The high dielectric permittivity observed in non-ordered double perovskites is understood in terms of randomic cation/valence long-range order distribution [14, 16]. In the \(\hbox {Ba}_{2}\hbox {Y}_{1-x}\hbox {Cu}_{x}\hbox {TaO}_{6-y}\) system reported here, the ordering degree decreasing affects the distribution of both compensating oxygen vacancies and hole carriers within the grains [19]. It also offers considerable contributions for the dielectric relaxation [34, 35, 36, 37].

Figure 5a shows the frequency dependence of real part of permittivity (\(\epsilon '\)) for \(\hbox {Ba}_{2}\hbox {Y}_{1-x}\hbox {Cu}_{x}\hbox {TaO}_{6-y}\). It is evident that the low-frequency dielectric permittivity value for \(x = 0.40\) ceramics at room temperature is higher than for \(x = 0.00\). The initial high value of the real part of the dielectric permittivity could be due to the drop of applied voltage across the thin grain boundary widths, and space charge polarization is generated in \(x = 0.40\) and \(x = 0.50\) samples, which enhances the dielectric constant at the lower-frequency region.

The initial high value of dielectric constant in Cu-doped samples indicates the presence of dc conductivity due to Maxwell–Wagner (M–W) relaxation process [23], which can be better visualized in the imaginary part (\(\epsilon ''\)) of the dielectric permittivity, as is shown in Fig. 5b. In accordance with Maxwell–Wagner (M–W) model, the imaginary part of dielectric permittivity can be written with the following expression [24],
$$\begin{aligned} \epsilon ^{\prime \prime }=\frac{1}{\omega C_{0}\left( R_{1}+R_{2}\right) }+\Delta \epsilon '\frac{\omega \tau }{1+\omega ^{2}\tau ^{2}}, \end{aligned}$$
(2)
where \(\sigma =1/C_{0}\left( R_{1}+R_{2}\right)\) term is known as Ohmic conductivity (\(\sigma\)), where \(C_{0}\) is a geometric factor, and \(R_{1}\) and \(R_{2}\) are the resistances of the real and imaginary dielectric components, respectively [23, 24]. The magnitude of the Ohmic conductivity can be determined from the slope of \(\epsilon ^{\prime \prime }\) versus \(1/\omega\) graph, as is shown in Fig. 5b inset where one can see that \(x = 0.40\) has the higher conductivity. Equation 2 fits well with the experimental data which indicate the presence of M–W polarization. Hence, the oxygen vacancies generated due to the doping with Cu replacing Y increased the Ohmic conductivity for \(x=0.40\) and \(x=0.50\) samples as they diffused into the grain boundary regions, which enhances their dielectric constants at lower frequencies.
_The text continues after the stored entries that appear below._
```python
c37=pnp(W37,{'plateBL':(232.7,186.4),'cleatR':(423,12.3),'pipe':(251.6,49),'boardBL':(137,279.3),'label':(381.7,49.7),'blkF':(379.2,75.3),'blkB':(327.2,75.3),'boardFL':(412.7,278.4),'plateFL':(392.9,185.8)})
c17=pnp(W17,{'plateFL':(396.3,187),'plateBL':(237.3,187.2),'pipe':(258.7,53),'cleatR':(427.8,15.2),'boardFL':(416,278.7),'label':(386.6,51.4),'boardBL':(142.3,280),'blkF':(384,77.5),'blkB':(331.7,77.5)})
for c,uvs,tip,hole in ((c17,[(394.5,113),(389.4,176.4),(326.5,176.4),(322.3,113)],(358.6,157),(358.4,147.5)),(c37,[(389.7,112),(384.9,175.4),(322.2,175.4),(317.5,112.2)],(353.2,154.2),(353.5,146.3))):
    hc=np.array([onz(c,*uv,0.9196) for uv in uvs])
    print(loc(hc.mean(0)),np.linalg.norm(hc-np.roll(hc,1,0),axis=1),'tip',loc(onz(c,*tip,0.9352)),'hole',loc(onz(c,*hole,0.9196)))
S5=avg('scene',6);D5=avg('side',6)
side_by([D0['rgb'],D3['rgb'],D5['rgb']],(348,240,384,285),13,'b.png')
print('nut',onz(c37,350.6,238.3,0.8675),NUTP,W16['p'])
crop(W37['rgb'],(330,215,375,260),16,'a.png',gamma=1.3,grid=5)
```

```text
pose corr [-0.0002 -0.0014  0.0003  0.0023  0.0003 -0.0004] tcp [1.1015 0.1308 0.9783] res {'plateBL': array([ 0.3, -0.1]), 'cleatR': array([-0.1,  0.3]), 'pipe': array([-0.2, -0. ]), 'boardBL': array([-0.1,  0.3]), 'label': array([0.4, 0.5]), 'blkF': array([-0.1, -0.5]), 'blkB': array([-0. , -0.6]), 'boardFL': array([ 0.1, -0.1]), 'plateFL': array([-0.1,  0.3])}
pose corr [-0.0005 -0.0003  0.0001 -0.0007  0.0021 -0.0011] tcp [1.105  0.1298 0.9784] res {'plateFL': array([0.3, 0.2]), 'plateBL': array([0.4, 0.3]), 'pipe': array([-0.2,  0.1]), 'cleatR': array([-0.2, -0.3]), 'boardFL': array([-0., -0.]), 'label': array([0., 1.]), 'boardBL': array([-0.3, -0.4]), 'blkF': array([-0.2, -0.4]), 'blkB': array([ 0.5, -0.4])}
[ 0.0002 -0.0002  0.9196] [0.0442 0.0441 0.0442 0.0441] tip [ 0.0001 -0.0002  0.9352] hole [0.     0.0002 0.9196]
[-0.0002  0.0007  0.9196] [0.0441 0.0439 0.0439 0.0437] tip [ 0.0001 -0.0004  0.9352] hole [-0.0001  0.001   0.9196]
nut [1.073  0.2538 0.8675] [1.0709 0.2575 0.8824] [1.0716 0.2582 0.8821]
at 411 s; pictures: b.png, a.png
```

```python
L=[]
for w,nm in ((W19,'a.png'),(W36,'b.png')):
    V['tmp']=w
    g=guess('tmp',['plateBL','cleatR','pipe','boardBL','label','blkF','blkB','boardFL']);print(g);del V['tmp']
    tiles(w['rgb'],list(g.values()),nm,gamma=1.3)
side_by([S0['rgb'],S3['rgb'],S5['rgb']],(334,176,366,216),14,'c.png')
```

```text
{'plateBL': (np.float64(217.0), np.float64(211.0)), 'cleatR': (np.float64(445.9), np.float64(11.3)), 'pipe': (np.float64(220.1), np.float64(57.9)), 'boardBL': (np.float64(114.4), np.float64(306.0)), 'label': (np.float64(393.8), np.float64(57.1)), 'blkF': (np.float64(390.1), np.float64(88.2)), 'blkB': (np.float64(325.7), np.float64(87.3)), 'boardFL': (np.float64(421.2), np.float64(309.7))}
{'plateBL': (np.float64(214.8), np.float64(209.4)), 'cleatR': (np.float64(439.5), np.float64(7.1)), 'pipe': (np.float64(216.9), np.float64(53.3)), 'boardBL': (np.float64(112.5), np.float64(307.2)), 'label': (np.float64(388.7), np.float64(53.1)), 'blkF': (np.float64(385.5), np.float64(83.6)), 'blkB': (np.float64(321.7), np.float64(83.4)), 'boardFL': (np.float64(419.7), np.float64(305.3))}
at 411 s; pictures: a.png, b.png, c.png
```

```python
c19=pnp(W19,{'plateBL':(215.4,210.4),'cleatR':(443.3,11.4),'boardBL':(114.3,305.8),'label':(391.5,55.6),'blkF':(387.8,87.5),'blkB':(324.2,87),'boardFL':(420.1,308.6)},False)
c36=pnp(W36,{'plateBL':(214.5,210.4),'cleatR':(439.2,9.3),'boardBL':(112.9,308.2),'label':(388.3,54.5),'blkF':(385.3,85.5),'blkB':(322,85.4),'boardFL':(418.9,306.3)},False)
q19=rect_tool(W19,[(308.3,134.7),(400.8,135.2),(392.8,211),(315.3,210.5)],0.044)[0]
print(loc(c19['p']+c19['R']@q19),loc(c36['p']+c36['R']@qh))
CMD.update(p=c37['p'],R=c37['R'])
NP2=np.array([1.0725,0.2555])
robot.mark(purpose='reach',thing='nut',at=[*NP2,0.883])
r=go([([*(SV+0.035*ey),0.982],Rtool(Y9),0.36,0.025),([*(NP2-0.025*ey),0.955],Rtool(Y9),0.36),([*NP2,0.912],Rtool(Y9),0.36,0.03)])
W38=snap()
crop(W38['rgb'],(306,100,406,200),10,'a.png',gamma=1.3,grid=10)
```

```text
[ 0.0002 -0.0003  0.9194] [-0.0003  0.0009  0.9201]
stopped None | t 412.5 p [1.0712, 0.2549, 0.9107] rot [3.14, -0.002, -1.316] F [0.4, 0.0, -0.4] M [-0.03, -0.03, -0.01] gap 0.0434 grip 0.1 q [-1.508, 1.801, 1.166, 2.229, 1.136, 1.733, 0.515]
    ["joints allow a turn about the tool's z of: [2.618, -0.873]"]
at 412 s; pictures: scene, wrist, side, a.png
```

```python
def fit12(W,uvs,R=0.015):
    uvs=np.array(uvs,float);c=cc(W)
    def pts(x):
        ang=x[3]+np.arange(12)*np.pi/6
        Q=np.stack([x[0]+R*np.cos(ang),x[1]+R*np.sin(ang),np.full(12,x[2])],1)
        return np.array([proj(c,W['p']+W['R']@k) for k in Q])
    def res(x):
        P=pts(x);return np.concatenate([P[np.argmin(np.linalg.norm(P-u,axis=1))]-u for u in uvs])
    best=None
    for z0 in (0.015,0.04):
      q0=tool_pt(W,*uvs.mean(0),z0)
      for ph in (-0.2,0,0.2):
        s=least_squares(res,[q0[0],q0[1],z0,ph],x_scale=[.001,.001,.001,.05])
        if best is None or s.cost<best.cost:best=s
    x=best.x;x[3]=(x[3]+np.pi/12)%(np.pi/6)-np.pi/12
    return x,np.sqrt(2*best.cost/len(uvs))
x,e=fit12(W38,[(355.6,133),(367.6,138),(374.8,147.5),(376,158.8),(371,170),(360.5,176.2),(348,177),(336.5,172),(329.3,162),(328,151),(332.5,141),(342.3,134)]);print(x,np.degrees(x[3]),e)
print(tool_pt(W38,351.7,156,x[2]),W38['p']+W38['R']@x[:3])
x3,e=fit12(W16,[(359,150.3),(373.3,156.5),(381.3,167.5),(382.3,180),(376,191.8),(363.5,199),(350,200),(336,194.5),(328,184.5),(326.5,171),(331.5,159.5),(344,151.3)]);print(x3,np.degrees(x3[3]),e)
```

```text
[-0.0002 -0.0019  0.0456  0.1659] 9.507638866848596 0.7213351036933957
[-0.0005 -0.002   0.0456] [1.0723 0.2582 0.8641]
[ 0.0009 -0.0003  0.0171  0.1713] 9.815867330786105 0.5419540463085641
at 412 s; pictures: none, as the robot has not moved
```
To understand the contribution of the interfacial polarization, complex impedance spectroscopy (CIS) was performed at room temperature. The phase angle of samples is shown in Fig. 6a.

In general, the approach of phase angle toward \(90^{\circ }\) represents the ideal poling state [38]. So it can be observed that slight addition of Cu enhances the poling condition \(\sim \,87^{\circ }\) in the \(x = 0.10\) ceramic samples. But the magnitude of phase angle for \(x = 0.40\) was found to be \(\sim \,76^{\circ }\). It suggests that sufficient amount of Cu in the Y site of \(\hbox {Ba}_{2}\hbox {YTaO}_{6}\) crystalline structure leads to changes in poling state and domain switching.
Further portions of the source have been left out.